In my own training, I’ve actually had to back off some weights because the added eccentric load changes the whole lift.

How Program Workouts Seem to Use Your Data

Another common question is whether these settings affect only custom workouts or also the built-in programs.

From what I can tell, they absolutely carry over.

Each movement appears to have its own underlying 1RM-style value, and the machine uses that movement-level data in both custom sessions and many program workouts. So if your curl value gets pushed too low or too high, that can influence how curls behave elsewhere in the ecosystem.

The one exception seems to be warm-ups inside some built-in programs. In several cases, those “warm-up” entries appear to use either minimum resistance or fixed low values rather than dynamic calculations. Once the workout shifts into actual training sets, that’s where your personal strength data seems to matter more.

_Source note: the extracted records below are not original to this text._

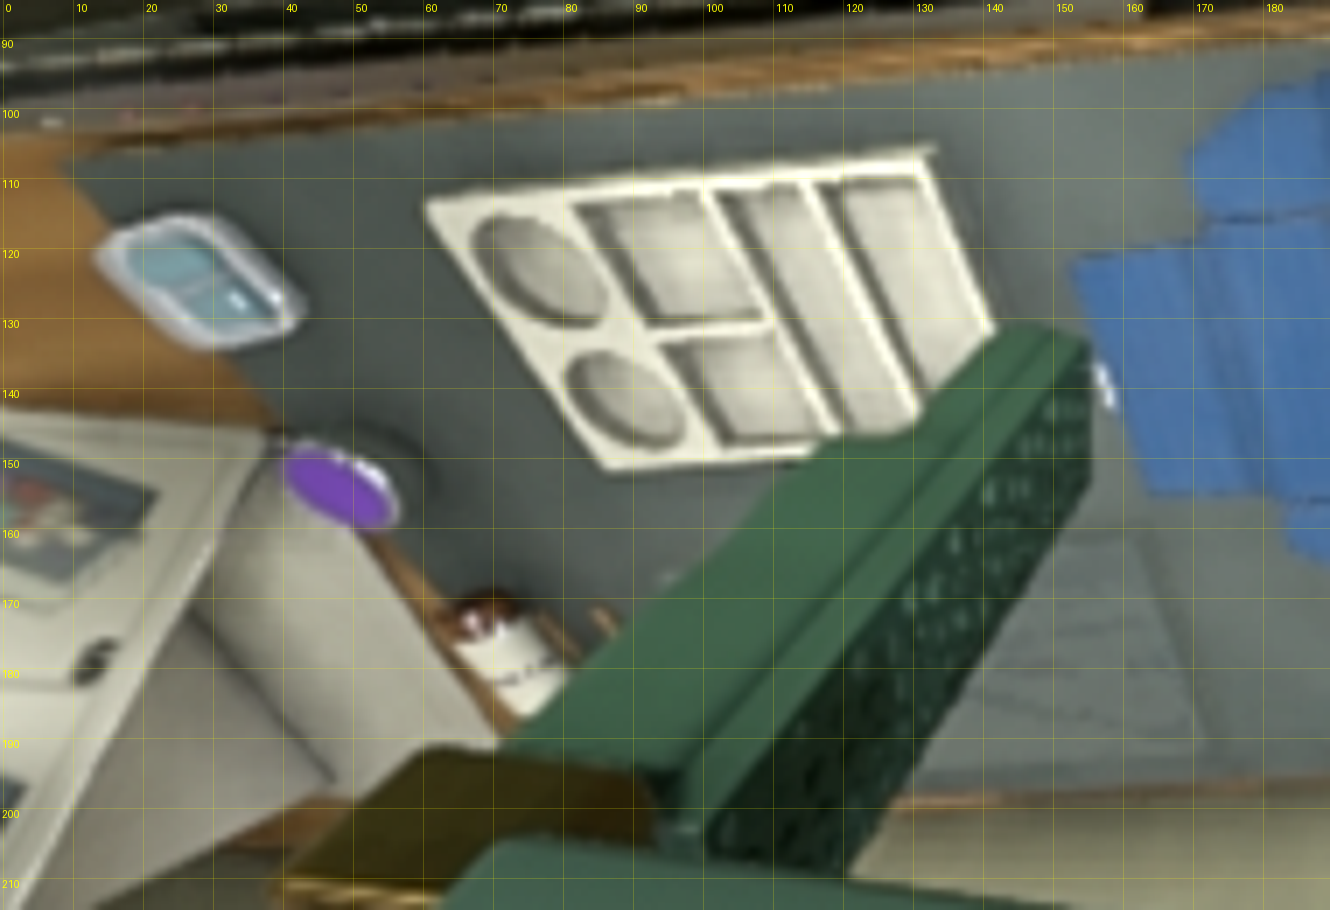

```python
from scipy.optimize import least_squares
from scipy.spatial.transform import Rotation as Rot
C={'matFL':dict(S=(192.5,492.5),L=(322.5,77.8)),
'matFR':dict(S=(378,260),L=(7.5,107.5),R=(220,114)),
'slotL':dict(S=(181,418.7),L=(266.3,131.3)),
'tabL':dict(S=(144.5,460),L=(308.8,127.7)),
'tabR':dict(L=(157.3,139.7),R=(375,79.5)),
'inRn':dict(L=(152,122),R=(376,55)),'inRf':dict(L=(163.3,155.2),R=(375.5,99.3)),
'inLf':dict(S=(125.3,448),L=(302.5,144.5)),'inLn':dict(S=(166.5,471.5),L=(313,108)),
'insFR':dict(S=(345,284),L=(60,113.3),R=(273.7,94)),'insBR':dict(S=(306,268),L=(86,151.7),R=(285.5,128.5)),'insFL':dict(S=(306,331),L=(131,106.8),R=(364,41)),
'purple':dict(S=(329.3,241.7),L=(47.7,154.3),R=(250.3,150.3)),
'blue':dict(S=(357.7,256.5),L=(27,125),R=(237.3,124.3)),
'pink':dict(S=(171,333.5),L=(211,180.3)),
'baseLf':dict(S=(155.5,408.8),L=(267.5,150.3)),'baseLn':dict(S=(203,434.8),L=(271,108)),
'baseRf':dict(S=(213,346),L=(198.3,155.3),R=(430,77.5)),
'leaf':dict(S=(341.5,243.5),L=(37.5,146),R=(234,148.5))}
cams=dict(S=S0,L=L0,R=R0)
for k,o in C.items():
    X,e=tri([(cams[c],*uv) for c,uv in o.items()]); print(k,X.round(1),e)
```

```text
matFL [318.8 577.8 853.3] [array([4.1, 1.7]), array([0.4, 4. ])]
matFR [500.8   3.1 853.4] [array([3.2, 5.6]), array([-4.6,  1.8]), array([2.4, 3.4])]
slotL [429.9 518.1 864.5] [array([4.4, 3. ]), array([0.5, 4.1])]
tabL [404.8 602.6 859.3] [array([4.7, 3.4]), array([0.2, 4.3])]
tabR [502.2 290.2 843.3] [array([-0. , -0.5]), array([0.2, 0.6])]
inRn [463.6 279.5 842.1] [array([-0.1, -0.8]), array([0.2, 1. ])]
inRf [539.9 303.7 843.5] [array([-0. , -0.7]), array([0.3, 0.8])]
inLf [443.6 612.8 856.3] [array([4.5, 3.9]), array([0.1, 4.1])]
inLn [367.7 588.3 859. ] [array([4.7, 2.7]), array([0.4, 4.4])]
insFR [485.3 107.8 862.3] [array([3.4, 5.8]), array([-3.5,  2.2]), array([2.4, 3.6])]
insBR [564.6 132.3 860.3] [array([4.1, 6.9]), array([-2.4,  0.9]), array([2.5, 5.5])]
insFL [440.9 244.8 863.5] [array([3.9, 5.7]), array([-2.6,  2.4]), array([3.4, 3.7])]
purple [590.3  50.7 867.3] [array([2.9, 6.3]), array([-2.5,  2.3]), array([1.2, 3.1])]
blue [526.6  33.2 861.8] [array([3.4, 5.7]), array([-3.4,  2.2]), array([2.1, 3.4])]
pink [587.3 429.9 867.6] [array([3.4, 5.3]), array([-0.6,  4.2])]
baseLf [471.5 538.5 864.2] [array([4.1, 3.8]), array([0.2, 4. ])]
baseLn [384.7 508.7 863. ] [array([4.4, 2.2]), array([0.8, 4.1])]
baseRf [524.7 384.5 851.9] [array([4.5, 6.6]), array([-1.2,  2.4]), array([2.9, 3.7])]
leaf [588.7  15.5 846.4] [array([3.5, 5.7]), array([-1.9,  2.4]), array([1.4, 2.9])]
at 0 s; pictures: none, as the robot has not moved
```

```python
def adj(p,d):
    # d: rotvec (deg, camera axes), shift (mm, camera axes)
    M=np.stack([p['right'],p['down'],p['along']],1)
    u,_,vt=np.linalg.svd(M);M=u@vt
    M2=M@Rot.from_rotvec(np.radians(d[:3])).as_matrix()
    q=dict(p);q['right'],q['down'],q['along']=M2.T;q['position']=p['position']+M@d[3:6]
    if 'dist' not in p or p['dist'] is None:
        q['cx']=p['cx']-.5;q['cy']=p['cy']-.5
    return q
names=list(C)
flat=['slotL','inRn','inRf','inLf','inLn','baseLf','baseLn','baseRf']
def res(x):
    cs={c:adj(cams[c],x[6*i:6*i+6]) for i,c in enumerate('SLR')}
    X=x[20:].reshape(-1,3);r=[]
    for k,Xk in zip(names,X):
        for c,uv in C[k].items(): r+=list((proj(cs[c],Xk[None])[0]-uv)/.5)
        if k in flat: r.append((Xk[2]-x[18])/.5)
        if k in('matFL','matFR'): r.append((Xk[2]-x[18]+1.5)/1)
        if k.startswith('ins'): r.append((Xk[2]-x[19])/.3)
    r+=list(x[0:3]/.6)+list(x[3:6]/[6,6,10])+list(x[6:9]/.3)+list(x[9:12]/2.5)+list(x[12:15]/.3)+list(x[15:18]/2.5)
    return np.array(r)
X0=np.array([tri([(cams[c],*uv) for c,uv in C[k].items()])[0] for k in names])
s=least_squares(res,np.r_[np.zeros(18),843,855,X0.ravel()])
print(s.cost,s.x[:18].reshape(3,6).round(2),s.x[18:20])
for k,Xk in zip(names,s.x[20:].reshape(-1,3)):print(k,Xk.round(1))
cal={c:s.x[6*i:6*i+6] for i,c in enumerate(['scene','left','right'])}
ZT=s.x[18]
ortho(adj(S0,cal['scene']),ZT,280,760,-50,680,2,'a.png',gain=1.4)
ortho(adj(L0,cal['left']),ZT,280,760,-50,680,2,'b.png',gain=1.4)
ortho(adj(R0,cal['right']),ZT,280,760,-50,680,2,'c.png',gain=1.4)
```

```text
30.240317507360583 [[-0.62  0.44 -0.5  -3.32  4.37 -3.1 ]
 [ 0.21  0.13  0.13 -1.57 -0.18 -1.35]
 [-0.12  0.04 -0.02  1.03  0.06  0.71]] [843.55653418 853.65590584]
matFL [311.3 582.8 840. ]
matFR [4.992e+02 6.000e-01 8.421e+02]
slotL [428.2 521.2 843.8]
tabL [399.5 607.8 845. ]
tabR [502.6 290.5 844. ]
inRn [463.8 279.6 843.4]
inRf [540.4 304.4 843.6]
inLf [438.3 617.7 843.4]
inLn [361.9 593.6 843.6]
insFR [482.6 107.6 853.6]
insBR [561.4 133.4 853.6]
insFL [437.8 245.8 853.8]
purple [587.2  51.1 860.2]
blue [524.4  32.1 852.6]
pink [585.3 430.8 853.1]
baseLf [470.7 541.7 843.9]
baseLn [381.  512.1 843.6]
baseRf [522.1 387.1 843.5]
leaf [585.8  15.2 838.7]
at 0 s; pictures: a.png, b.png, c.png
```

Why I Like Stamina More Than Gain Muscle

This surprised me, because on paper I would have assumed Gain Muscle would be my default mode.

But for how I train, Stamina is more flexible.

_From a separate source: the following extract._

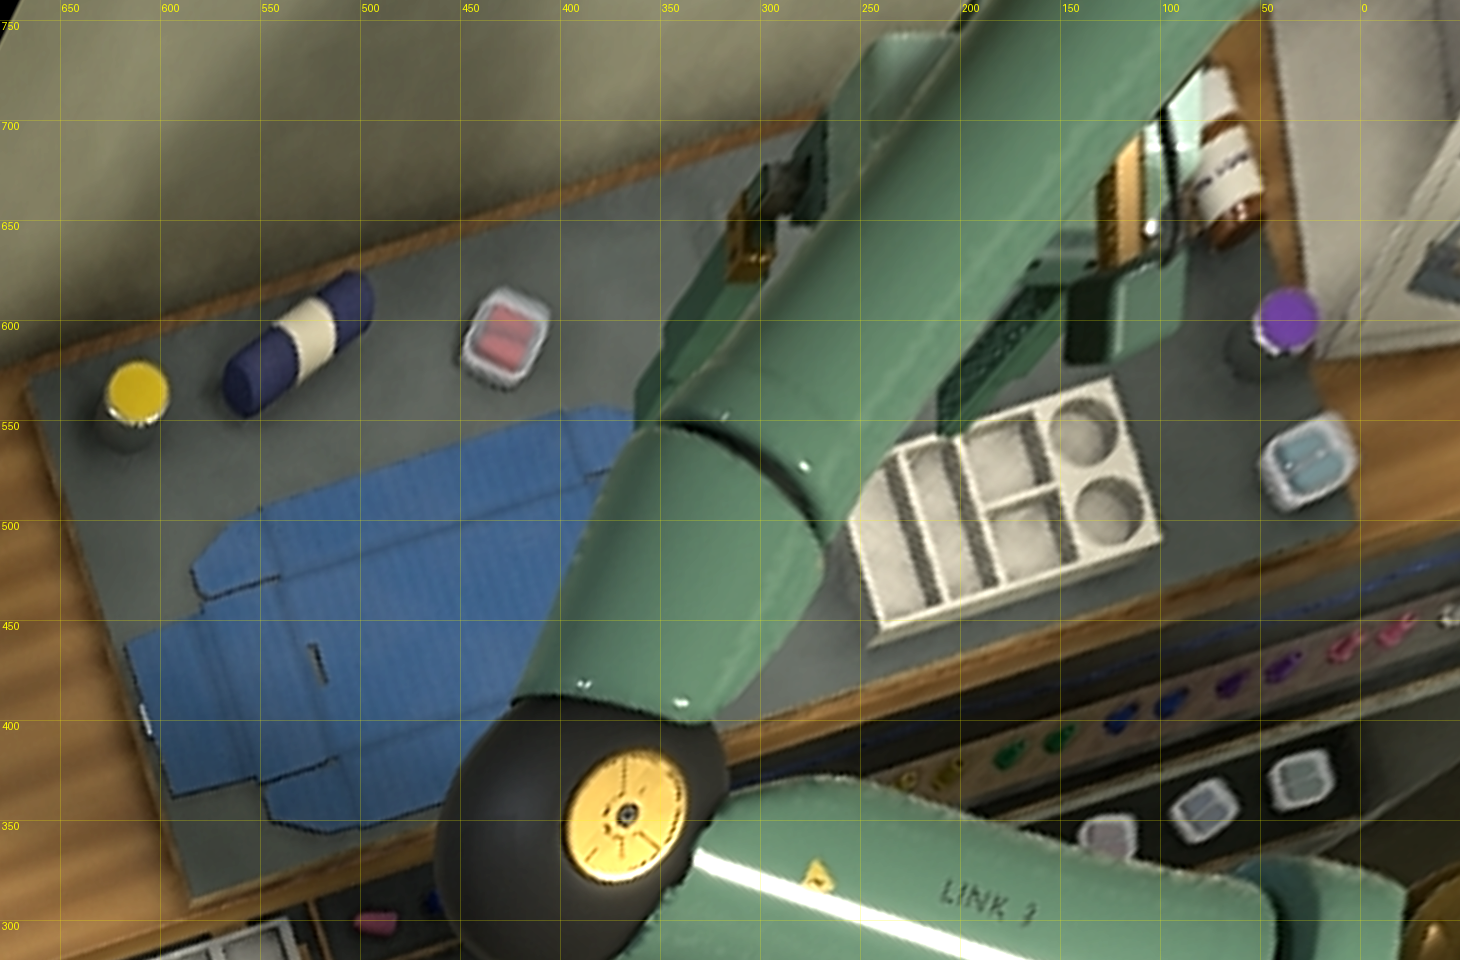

Gain Muscle pushes you too close to failure too quickly if you’re also trying to engineer warm-up sets inside the same structure. Stamina gives me more room to create lighter opening sets while still keeping everything dynamic and tied to my actual capabilities.

It also lets me keep rep counts more consistent across the workout, which I prefer. I like knowing what the rhythm of the session is going to be, and Stamina makes that easier for me to manage.

One More Important Point: The Machine Is Calculating, Not Guessing

When you exceed a rep target, it doesn’t automatically mean you’ll get a new max score. That’s because the machine is likely recalculating your estimated one-rep max from the performance, then rounding in a conservative way.

So if you do 16 reps on a 15RM target, you may feel like you clearly beat the number—but when the machine converts that back into a one-rep-max estimate, it may not be enough to register as a meaningful increase.

That actually makes sense. It’s safer, and it prevents your profile from changing too aggressively based on tiny performance differences.

My Recommendation

If you want the simplest practical advice, here it is:

  • Do the strength assessment early.
  • Use preset training modes rather than relying on Customize.
  • Use Stamina to create dynamic warm-up sets.
  • Use Eccentric deliberately, knowing it changes your real working capacity.
  • If a movement feels too light or too heavy, correct it during a proper dynamic set so the machine can learn from meaningful effort.

The Speediance 2S is a very capable machine, but it asks the user to understand more of the logic than it probably should. Once you do understand it, though, the system starts to make sense: everything is built around movement-specific strength data, and your best results come from feeding that system clean information.

If you’re frustrated by the menu design, I get it. I think the machine would be easier to use if it explained these values more clearly and leaned less on labels like “training” without context. But underneath the awkward interface, there’s a solid engine.

Use it carefully, avoid the traps, and it becomes a much smarter training partner.